Thursday, November 1, 2012
Halloween Special
Happy Belated Halloween readers! I bet you're wondering what I'm looking at in celebration of this spooky and spectacular holiday.
Well the inspiration, weirdly enough came from Facebook.
In this world of social media it has become impossible to lose touch with someone. Every friend that you, let's be fair, grow out of can easily find you. And sure, they were a barrel of fun at ten years old.... But then they never STOPPED being ten years old and you grew up. You'll look back at the early days with nostalgia, but it mostly depresses you, knowing he grew up into someone you don't want to know.
This reminded me of Resident Evil.
The recent titles of the Resident Evil franchise have been looked upon with much deserved scorn. Mostly for impenetrable plots and horrible characters. However people forget the first game which was quite exceptional and rests proudly on my top ten favorite games list.

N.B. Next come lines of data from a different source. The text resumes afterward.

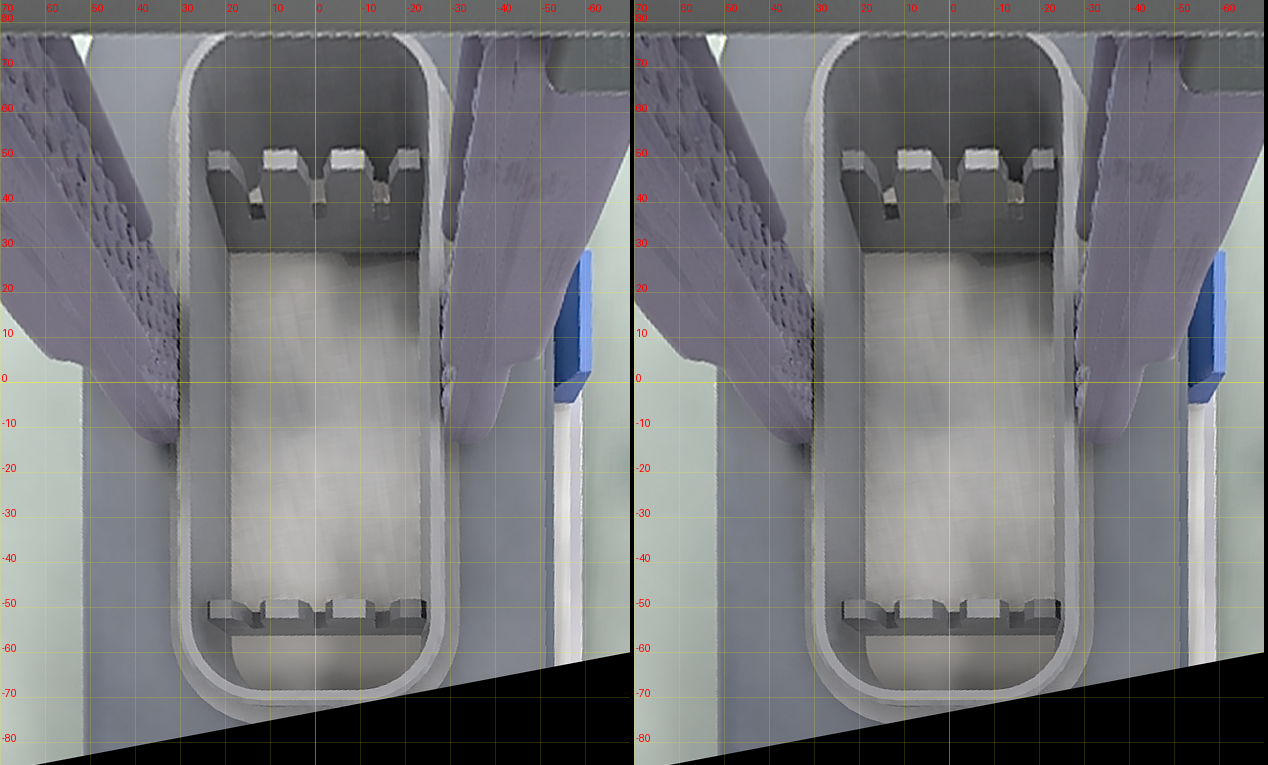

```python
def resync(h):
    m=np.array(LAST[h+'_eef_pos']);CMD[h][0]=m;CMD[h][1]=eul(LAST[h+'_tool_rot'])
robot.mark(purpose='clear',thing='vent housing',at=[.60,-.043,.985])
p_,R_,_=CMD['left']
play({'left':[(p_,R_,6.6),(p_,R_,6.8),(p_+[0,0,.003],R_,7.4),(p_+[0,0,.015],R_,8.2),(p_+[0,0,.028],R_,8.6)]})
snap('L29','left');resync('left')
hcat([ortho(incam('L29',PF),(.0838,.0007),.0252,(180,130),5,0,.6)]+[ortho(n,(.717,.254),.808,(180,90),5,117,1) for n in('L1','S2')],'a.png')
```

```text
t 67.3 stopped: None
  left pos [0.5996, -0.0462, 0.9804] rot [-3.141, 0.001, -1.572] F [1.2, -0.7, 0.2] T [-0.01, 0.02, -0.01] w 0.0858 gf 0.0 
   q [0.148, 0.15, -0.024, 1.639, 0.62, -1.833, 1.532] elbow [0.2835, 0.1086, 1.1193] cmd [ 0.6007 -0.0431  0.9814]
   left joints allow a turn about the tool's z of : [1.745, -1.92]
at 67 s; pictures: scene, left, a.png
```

You are one of two members of a group of investigators checking out a house in the suburbs of Raccoon City. You soon discover that the house is infested by zombies and GOD knows what else.
You can either play as Jill Valentine, the Hot, intelligent, gun wielding character, or Chris Redfield, the dumb, douche haired, knife wielding plank of balsa wood.
So you see how HE lasted this long and now is the main character!
I know of no one who picked Chris, because as soon as you get to your first zombie you had to get it's very hungry mouth right net to your very chewy neck, because Mr. Thickness didn't bring a GUN to the monster infested death mansion.
The reason why this game worked was because of the fact that it was scary in a way that usually isn't for me, I.E. Jump scares. Sure you know that something will leap from a cupboard to attack you but there are eight different cupboards, seven filled with innocent kittens and one filled with the giant attic dwelling viper, spoiler alert.
It's also the first "every action has consequences game I've ever seen. Open the wrong door at the wrong time and the hallway you have passed through fifty times already will permanently have wall to wall carpeting made of giant spiders.
The zombies are actually the least interesting thing about game. They get out shined by the snake, the spiders, the dogs, Audrey II, and the alligator dog thing keeping you from leaving the house.
And that's the thing, it FELT like a horror-action game, it was MEANT to scare you. Resident Evil 5 was an action game, meant to suck. It's a game worth a replay....
BUT I've been spoiled by CurrentGeneration graphics and I can't look at it anymore.
This is a game that BADLY needs a graphical update, mostly so that the zombies don't look like drippy origami men.
Also so that I can recapture the spirit of that treasured period in my life and not look at Resident Evil 6 and see somebody that I used to know.
And now that that song is stuck in your head and mine, I will bid you a buenos Dia de Los Muertos and bid farewell!